Alternatively, you have people who believe that the Supreme Court has ruled that presidents ought to be permitted criminality or that efforts to regulate pollution or worker safety or whatnot must be eliminated unless they are approved by right-wing judges. Some people think that we're in the process of banning abortion or electing a proud rapist who wants to put millions of people in camps. And hey, guess what, those people are also right.
We're going to continue to see tolerance of violence across the political spectrum. Our friend Natilo has always understood this, and wimps like me are coming around to accept the obvious. I won't be rioting or shooting anybody -- I have too much of a stake in civil order -- but I won't be surprised by anything.
4, 6: My loathing of X is mostly a result of poor curation on my part. But Facebook is just lovely for me because I limit my feed to people I like. It's the only social medium that has improved my life.
My Facebook feed is full of people I went to high school with and cousins from rural areas. I hid everyone who said anything bad about Clinton in 2016, but the ads I get are still awful. I assume that's because of where I live.
Facebook is harmless but dull for me, but I think that's because I am as deep in the Pauline Kael bubble as anyone could possibly be. People I actually know are all reasonable, my various cousins are all either reasonable or at least don't talk politics, my neighborhood groups are upper Manhattan so while they get a little strange sometimes they're never MAGA at, and all the high school fellow alumni I reconnected with a few years back are just as lefty as I am.
I think the Biden frame on my profile picture has resulted in people hiding me. Which is just one of many things I'm grateful to Biden for.
I am thinking of getting a carry permit. And also of carrying a small .38 when I go hiking.
I'm mostly only on FB as my local news marxist alter ego, which means that feed is dominated by locals who are very liberal but not necessarily very clear thinkers. Lots of inoffensive pablum. But people ask my opinion, which I love.
16: I won't keep a round in the chamber by the hammer.
At the least, being indifferent to news of an attempted assassination shows me how detached I am from the candidates. (I mean, I would have loved if he'd been seriously injured.) Part of that is my intense frustration with the gerontocracy. Since they won't leave any other way, I'm cheering for their deaths.

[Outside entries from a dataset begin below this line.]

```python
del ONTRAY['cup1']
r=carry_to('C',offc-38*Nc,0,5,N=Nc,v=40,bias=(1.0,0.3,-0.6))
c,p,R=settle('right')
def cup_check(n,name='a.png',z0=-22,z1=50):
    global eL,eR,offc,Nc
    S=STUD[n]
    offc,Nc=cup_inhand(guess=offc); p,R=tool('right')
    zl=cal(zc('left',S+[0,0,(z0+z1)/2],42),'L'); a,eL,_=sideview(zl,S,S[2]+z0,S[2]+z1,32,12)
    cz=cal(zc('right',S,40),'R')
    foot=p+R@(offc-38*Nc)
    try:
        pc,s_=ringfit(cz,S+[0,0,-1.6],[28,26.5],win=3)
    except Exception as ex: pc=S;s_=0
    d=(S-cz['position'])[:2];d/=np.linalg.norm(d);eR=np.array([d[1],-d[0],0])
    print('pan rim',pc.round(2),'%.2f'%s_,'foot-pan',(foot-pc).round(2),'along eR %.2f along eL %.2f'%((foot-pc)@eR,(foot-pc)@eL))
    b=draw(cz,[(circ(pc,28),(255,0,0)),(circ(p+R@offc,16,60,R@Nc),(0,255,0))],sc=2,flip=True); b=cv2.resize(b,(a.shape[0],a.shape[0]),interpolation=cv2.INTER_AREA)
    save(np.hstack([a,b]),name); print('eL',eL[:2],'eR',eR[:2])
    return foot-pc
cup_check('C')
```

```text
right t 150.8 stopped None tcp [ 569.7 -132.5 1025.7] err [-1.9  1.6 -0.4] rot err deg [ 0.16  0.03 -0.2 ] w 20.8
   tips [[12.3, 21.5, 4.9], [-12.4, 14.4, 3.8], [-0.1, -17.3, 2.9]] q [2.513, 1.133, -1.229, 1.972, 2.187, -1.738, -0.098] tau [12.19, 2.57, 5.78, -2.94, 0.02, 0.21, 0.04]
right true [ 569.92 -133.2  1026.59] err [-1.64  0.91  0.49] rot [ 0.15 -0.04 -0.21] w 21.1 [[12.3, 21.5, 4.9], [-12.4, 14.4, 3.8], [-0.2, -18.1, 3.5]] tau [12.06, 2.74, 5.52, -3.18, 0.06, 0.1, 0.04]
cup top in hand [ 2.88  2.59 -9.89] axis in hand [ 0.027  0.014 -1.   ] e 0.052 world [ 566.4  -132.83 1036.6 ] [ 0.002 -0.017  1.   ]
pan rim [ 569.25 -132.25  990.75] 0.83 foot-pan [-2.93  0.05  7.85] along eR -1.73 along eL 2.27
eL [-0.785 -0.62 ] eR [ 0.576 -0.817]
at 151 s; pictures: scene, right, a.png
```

Presumably if Trump had been killed in Butler, there would have been a retaliation shooting. I have no idea where, but I'm guessing the odds of it happening near me would have been nonzero. I still think the shooter's parents would be smart to move and change their name.
Does anyone really believe that violence is never the answer? Like, never ever? I think violence is rarely the answer, but it certainly is the answer in some cases, and I suspect that almost everyone, even the nicest of liberals, agrees with me.

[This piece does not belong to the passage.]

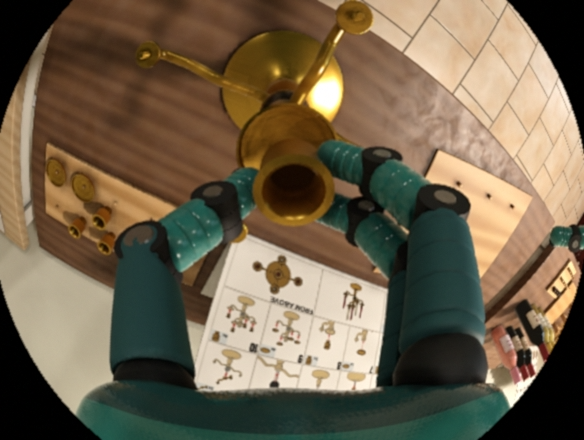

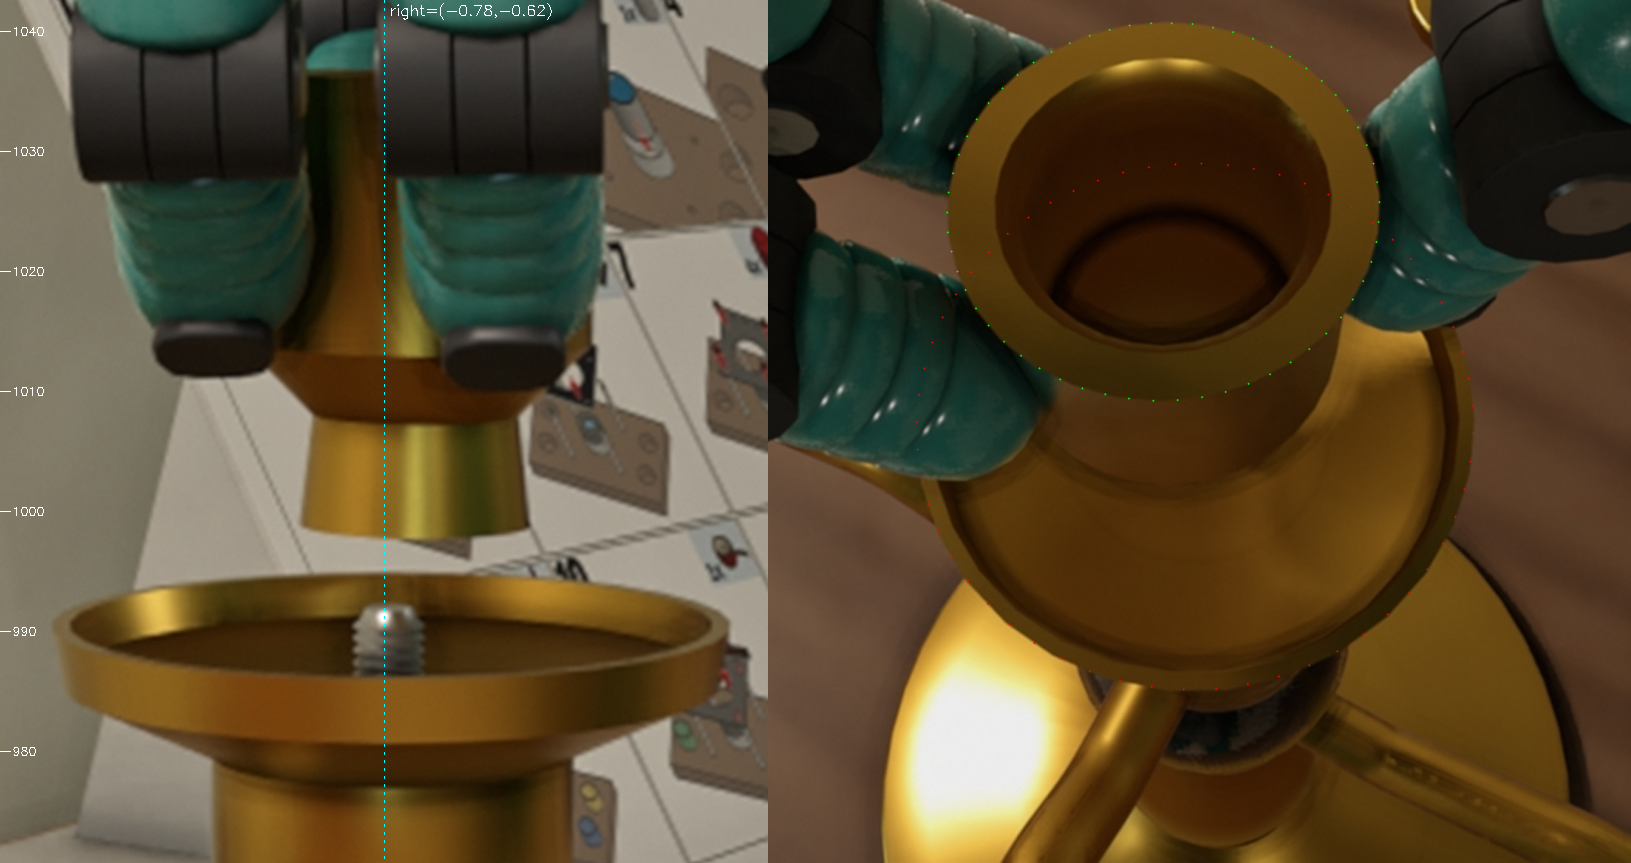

My tolerance for the give peace a chance/violence is never the answer/kindness is everything of nice liberals (and I in part consider myself a nice liberal) has grown thin. How anyone can still be thinking that in 2024 baffles me, even though I recognize it as mostly a protective crouch. I too wish we lived in that world, but we don't, and demanding kindness is genuinely harmful at this point in time, when what we need is meanness.

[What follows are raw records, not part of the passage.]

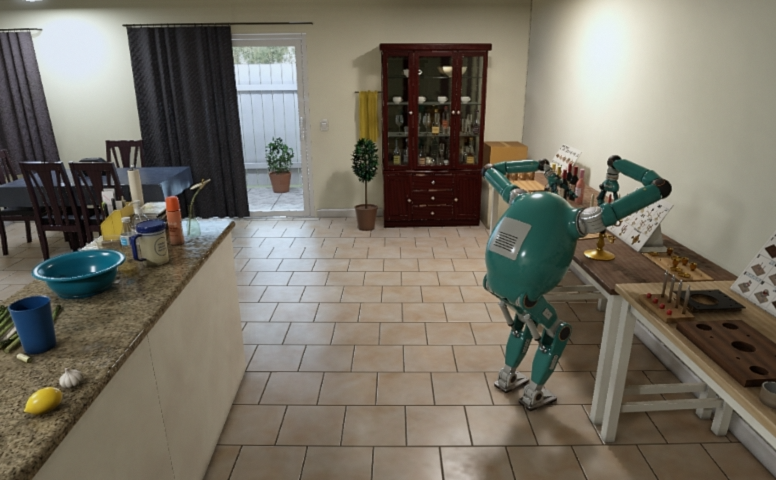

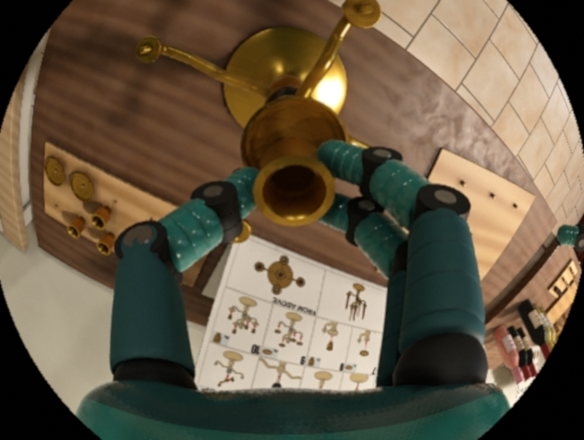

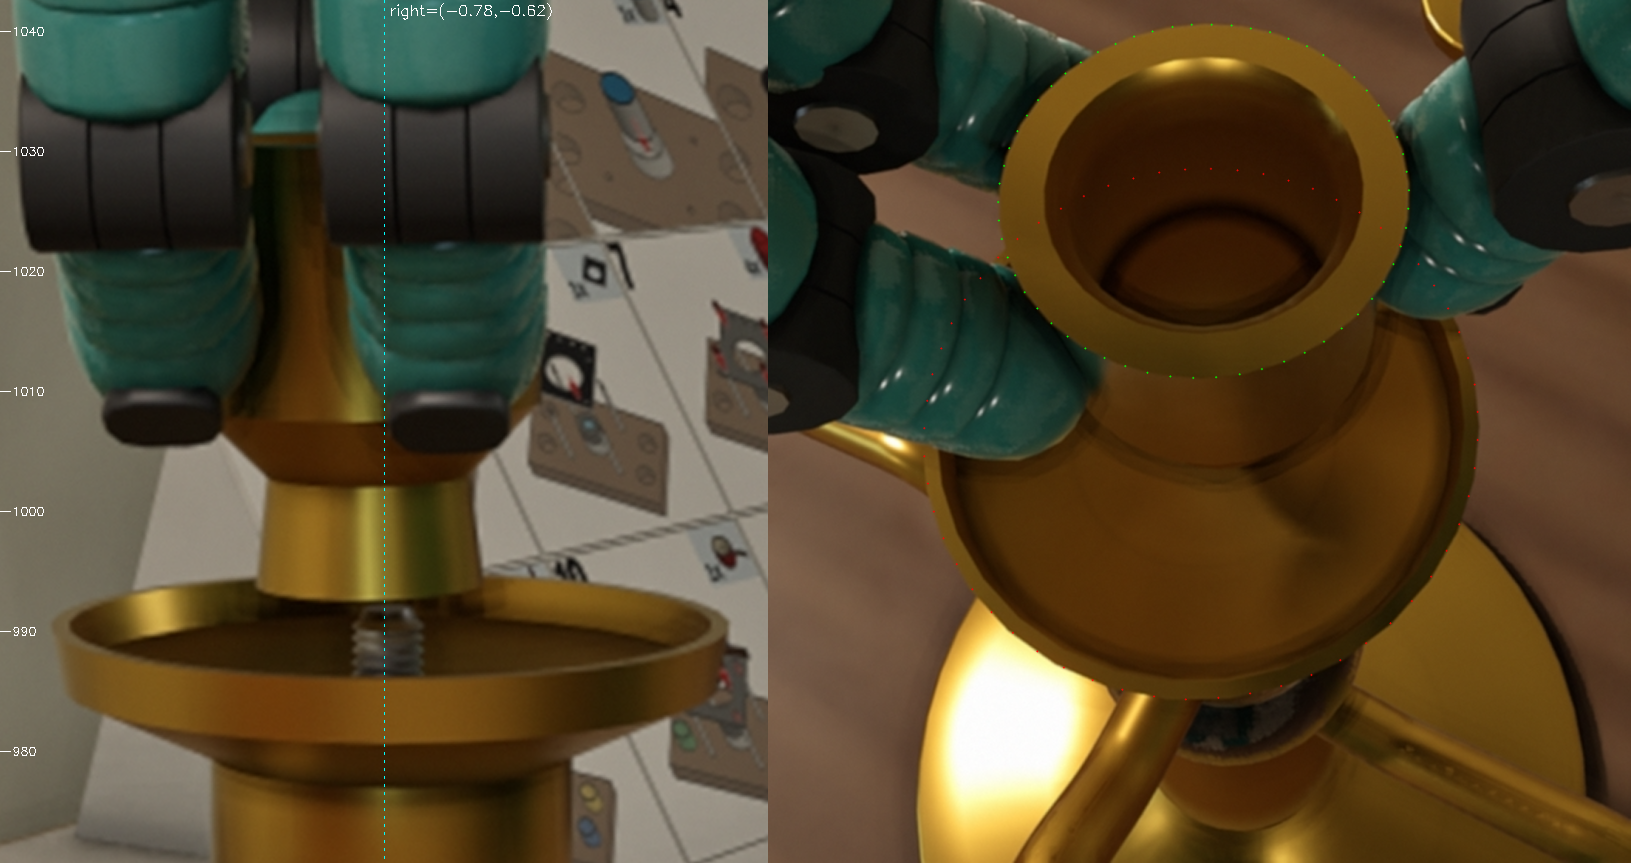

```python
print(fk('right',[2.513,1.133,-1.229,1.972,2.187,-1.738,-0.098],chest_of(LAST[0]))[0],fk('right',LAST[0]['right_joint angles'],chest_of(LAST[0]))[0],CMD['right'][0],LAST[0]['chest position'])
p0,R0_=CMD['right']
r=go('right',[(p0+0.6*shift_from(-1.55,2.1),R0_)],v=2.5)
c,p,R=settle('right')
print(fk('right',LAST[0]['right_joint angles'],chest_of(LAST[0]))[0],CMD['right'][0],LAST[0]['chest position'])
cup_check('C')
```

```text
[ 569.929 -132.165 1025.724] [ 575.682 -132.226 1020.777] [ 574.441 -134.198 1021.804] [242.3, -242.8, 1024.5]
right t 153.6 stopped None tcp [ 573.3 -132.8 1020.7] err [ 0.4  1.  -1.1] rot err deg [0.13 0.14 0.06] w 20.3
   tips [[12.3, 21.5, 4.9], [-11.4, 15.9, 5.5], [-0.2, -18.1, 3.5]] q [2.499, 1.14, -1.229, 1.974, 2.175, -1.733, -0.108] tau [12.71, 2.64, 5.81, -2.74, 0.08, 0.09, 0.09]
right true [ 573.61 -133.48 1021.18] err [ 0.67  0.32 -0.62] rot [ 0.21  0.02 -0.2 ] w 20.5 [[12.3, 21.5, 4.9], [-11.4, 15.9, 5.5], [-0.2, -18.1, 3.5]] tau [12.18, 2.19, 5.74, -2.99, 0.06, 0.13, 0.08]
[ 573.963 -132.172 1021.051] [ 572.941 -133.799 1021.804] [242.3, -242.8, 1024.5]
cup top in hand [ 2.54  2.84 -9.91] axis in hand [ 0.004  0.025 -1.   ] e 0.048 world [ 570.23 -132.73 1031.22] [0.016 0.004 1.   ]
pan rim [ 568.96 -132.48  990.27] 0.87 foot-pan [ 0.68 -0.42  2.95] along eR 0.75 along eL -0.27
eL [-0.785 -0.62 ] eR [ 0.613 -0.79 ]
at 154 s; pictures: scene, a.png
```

Does anyone really believe that violence is never the answer? Like, never ever? I think violence is rarely the answer, but it certainly is the answer in some cases, and I suspect that almost everyone, even the nicest of liberals, agrees with me.
I would agree with both parts of that statement. There are cases in which violence is warranted and, in the vast majority of cases, if you can make choices which will delay, defer, or avoid violence that is the correct choice.
I was mildly amused to read that he just wanted to assassinate someone for the attention and Trump happened to have a rally nearby before any other target. Merrick Garland and Chris Wray? Don't feel like killing those guys is making much of a political statement other than Look I have a gun.
Presumably if he'd chosen Garland as the target, he would have practiced by shooting milk cartons.
There is video of a dozen police and USSS needing the assistance of a car and a ladder to get past the six foot chain link fence that has thwarted their attempt to get to the building that houses a bunch more police, presumably diligently peering out the windows scanning for threats, and the shooter in the roof. Looney tunes ass candidate, looney tunes ass asaassination attrmpt.
Recently I started thinking that even if he's killed it would just be like when Caesar was killed. The pretense of democracy here is past its expiration date regardless.
It's really hard to climb a chain link fence with adult- sized feet. Kids have feet that fit in the links.
I should add that I endorse Nattilo's frame. This supposed assassination is fake news staged with crisis actors and a planted gun.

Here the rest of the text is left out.